Introduction
Git is a version control system, the author Linus Torvalds is very famous. He is famous by anther system called Linux. Someone may not know him, but I suppose everyone knows Linux. Git is like a state machine which tracks what you have done and makes things safe. When you regret you can go back to history.
Key concepts
The state concept of git is essential for every developer. Here is an image I take from git official website.
The three states are modified, staged and committed. Modified means you
have modified files or added new files but have not been using command add
to
add those changes in stage
. After you git add
files, those files are meant
staged
. Afterwards, you are ready to commit
. committed
means your data is
safely stored in your local database. You can find those commits whenever you
want as like checking database.
Let us give several examples. command git status
is often use to check status.
Suppose you have not modified anything in your git repository.
git status
the output will be
nothing to commit, working tree clean.
What if you modified somthing?
Changes not staged for commit:
(use "git add <file>..." to update what will be committed)
(use "git checkout -- <file>..." to discard changes in working directory)
modified: sample.txt
no changes added to commit (use "git add" and/or "git commit -a")
Notice, the word from working tree clean becomes changes not staged. Now you can stage the modified files.
# add all modified files
git add .
The output is
Changes to be committed:
(use "git reset HEAD <file>..." to unstage)
modified: sample.txt
The information git given is quite friendly, it tells you that changes to be committed. Now you are ready to commit your staging files. After committed, your modification is meant safe.

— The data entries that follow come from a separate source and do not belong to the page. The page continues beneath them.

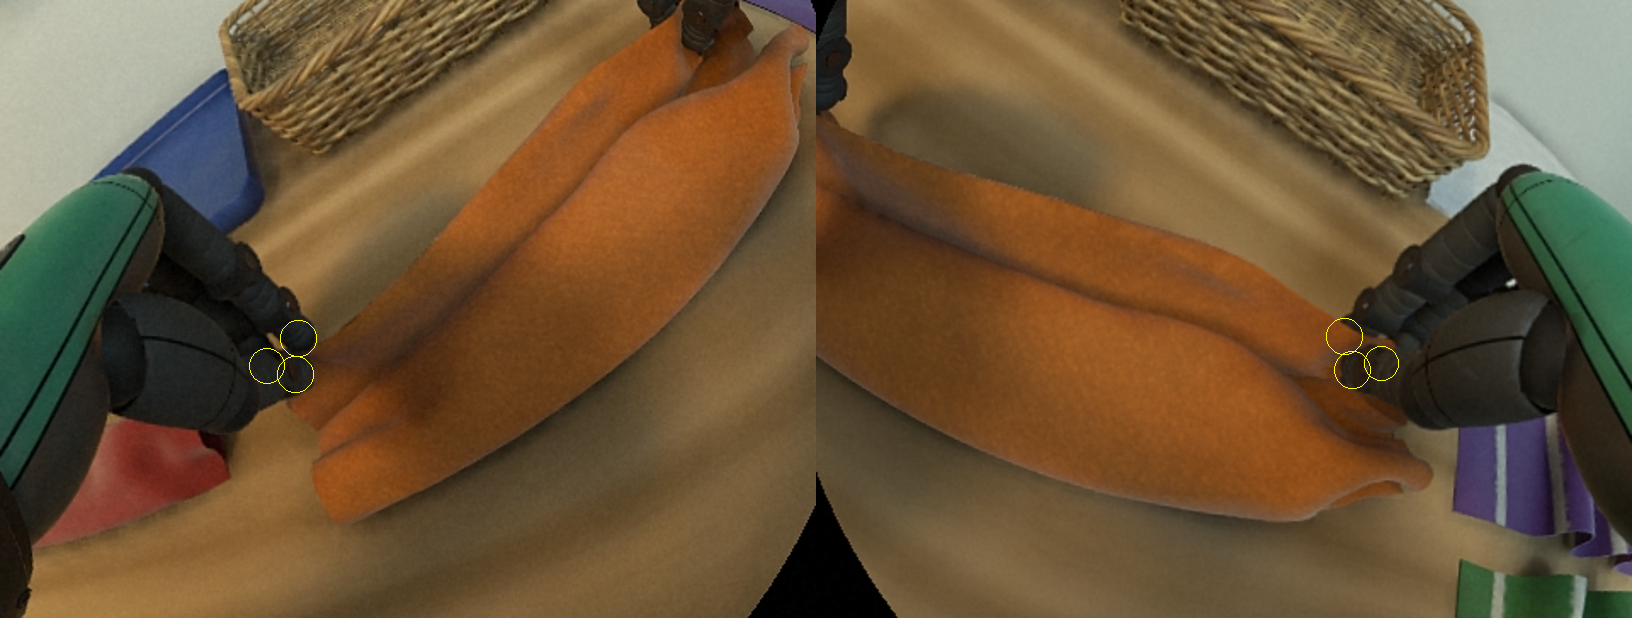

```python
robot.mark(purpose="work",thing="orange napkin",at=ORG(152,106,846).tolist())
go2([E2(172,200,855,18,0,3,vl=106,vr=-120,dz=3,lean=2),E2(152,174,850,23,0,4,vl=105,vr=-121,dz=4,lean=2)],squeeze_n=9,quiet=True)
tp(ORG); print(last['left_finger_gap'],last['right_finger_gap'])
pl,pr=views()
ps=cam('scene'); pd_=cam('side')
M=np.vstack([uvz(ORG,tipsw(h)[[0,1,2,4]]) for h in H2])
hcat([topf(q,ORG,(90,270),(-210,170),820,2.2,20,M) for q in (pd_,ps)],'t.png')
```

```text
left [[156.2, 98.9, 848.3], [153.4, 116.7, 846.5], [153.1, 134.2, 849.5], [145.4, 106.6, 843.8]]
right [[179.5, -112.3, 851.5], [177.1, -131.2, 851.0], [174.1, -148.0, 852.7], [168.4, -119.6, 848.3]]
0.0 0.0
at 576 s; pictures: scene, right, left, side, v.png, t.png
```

git commit -m "first commit"
after committed, if you issue git status
you’ll notice that the message becomes
working tree clean again. This is a cycle, we can repeat this cycles as many
times as we want. So where is the record of our modifications? using git log
to check the commits we have done.
Regret medicine
It’s fairly common that we make mistakes when commit
or push
.
Scenario 1
before staging. Which means you have modified something but have not add
to
stage. If you want to discard the change, you can do
# for specific file
git checkout -- filename
# for all modified files
git checkout -- .
Scenario 2
You have already add
to the stage. However, you found something wrong with
it, you want to discard the add
action.
# for specific file
git reset HEAD filename
# for all staging files
git reset HEAD .
Notice, what you have done above will not affect what you have modified. The action just put files from staging to workspace. Your modification is still there.
Scenario 3
You have commit
the modification. However, you found this is not a proper commit.
You can use following command to go back the previous commit.
git reset --hard HEAD~
This action completely discard what you have modified. However, if we still want to keep the changes but discard current commit?
git reset --soft HEAD~
adding extra argument soft will still keep your changes and if you check the status of git you will find that your modified files are in staging area.
If without any arguments attached, the default one is mixed. Which similar like soft, your changed files will still there.
Tips and tricks
Alias
A developer has to use git frequently. Therefore, sometimes, certain git commands seem too lengthy. The way to overcome this is to create alias. There are three ways to create alias.
First, you can set your alias in bashrc file, the syntax is same as set other alias.
alias gst='git status'
Or git provides alias functionality as well, for example
git config --global alias.co checkout
git config --global alias.st status
If you use zsh instead of bash. Zsh provides a plugin call oh-my-zsh, it has git extension which has many git alias created for you.
Add/delete features
In a rapid development environment, business requirements are often unstable. You
may have to implement certain feature but finally is discarded. Clients may change
their mind and you have to retrieve the feature again. There are two useful commands
in git are used to tackle these two issues, git revert
and git cherry-pick
.
Suppose you have branch like following:
What if you don’t need feature B? delete B? it seems not a good idea, beacuse you may need the feature B later on as we mentioned above. Moreover, since git is a version control system we want to record history not modify it. Here we can use following command to discard feature B.
git revert B
then you can get a new commit which only contain feature A and C. However, if your
manager tell you, you have to add feature B back in the feature, what do you do?
write again? not a good idea. Then we have command called git cherry-pick
. We
can utilize this command to retrieve history back. First, use git log
find the
sha1 of the feature you want to retrieve back, then using following command
git cherry-pick B-sha1
Now we have the feature B back. Both actions did not change the history. Nice and cool!